Am I wrong? I'm not in the field, so I don't really know. I have lots of questions. Is it common for security consultancies to do only white box reviews or this wouldn't be a good decision business-wise? Is it common to charge for fixes to found vulnerabilities during an audit? What if the flaw is in open source library?

2 comments

Security consultancies will usually do whatever the client asks for, or try and cater exactly for their needs. This may result in either a white box attack or black box.

Usually the test will be done at a fixed price, with a fixed scope (What they are/aren't allowed to test). The result of this will usually be a report detailing the vulns, along with reccommended fixes/remediations and sometimes a 'post-fix test' to check if the company has successfully remediated the issues.

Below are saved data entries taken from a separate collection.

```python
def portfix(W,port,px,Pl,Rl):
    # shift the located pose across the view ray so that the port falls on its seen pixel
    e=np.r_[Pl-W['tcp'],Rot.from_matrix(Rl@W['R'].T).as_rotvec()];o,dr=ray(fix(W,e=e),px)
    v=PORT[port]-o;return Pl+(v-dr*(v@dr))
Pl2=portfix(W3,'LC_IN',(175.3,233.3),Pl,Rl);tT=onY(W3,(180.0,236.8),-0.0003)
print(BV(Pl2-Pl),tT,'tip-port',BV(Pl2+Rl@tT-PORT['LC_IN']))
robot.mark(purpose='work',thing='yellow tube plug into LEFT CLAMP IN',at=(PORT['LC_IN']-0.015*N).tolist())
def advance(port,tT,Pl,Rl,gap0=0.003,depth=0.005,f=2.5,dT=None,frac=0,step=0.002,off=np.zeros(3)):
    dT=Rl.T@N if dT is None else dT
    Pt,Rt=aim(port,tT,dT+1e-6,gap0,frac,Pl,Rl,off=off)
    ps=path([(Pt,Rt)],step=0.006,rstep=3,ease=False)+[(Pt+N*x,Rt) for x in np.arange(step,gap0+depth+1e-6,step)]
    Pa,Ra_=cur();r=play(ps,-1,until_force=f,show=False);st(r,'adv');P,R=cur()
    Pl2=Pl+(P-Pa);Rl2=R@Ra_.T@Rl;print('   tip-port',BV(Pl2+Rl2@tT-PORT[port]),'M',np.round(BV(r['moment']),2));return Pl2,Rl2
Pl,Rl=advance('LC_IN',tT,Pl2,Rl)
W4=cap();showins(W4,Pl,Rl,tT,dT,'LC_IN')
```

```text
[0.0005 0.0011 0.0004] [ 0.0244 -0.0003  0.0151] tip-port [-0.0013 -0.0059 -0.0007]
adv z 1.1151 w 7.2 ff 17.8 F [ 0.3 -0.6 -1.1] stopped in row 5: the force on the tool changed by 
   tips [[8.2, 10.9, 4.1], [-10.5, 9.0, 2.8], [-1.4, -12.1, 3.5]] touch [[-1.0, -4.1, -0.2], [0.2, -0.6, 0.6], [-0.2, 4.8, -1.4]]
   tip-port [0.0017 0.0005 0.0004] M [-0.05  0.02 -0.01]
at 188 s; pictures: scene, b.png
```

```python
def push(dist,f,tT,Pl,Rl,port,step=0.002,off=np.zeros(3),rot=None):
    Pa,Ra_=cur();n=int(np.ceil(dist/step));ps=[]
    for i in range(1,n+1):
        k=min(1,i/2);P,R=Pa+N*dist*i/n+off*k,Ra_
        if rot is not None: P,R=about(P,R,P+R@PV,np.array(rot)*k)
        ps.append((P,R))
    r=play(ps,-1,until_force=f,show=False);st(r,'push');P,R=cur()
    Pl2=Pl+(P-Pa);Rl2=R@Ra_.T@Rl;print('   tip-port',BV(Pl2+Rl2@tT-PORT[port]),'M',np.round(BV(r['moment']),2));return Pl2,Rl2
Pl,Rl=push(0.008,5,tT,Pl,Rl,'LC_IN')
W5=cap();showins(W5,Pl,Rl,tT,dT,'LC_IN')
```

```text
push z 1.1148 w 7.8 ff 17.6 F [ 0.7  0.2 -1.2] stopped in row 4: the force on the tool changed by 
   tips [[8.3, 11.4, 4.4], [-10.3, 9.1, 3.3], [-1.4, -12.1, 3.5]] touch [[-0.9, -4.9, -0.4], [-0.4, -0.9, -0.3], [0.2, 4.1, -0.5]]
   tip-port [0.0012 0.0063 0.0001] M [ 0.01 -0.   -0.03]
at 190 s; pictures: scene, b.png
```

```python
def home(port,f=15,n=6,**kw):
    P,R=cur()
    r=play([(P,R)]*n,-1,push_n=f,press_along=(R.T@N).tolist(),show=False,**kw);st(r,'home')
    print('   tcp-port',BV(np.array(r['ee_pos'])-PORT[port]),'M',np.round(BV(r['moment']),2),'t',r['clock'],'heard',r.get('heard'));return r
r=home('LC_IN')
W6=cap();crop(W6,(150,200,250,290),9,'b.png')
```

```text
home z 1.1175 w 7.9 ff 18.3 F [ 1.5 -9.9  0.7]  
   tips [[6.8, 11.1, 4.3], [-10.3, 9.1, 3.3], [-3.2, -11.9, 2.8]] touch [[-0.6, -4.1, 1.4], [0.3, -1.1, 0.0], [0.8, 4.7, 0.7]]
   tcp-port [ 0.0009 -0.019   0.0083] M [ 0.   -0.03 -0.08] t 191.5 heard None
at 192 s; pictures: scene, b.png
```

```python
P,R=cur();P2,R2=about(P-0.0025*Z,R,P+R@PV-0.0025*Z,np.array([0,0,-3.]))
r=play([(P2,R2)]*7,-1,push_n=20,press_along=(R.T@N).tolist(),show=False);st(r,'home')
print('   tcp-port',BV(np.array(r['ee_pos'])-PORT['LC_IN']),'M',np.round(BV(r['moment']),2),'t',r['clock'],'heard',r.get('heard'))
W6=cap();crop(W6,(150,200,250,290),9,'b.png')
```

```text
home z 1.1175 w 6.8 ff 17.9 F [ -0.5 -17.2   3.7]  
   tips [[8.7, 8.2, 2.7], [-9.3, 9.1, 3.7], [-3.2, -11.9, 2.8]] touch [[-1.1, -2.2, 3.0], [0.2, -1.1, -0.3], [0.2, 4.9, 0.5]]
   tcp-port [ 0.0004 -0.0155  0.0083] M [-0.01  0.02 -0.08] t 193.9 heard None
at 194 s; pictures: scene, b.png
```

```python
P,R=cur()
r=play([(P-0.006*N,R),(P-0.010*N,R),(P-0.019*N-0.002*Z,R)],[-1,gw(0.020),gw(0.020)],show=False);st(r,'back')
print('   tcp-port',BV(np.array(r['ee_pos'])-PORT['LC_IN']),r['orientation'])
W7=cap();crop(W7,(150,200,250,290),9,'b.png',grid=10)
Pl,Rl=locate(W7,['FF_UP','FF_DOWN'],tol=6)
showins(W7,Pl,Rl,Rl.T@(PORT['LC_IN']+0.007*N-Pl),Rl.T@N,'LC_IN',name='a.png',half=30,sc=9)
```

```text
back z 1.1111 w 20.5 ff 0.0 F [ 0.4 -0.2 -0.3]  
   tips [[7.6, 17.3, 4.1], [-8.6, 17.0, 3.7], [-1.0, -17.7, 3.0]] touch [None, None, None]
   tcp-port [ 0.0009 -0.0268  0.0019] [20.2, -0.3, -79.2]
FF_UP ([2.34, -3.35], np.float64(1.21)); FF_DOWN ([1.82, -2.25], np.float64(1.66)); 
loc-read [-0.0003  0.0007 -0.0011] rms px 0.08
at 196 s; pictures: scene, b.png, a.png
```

White box testing tends to look at the system/application from an internal-looking out perspective, whereas black box is an outside-in view. Benefits to whitebox being a very thorough assesment of the system but this will be time-consuming and expensive. Blackbox on the otherhand can simulate the likely attacks from an adversarie and sometimes be relatively quick dependent on the systems attack surface.

Hope this helps.

You're not wrong at all. Having access to code is far more efficient. My favorite type of assessment to get is when I get a test env and code access. It is uncommon though, a lot of companies are protective of their source code and don't want to hand it out to machines they don't totally control. In most cases when I get code access I either get a laptop from the client or a VPN and rdp onto a machine they control.

As for charging, I've never been paid based on findings, but based on time. If they fix while I'm testing that is great work by their team, but I'd prefer a stable test env so it's a bit annoying.

Libraries can be an interesting area, I focus my testing on code the client controls and only note known vulns in libraries they use. I have found issues in libraries before and we report it to the client, and work with them to disclose to the vendor if they want.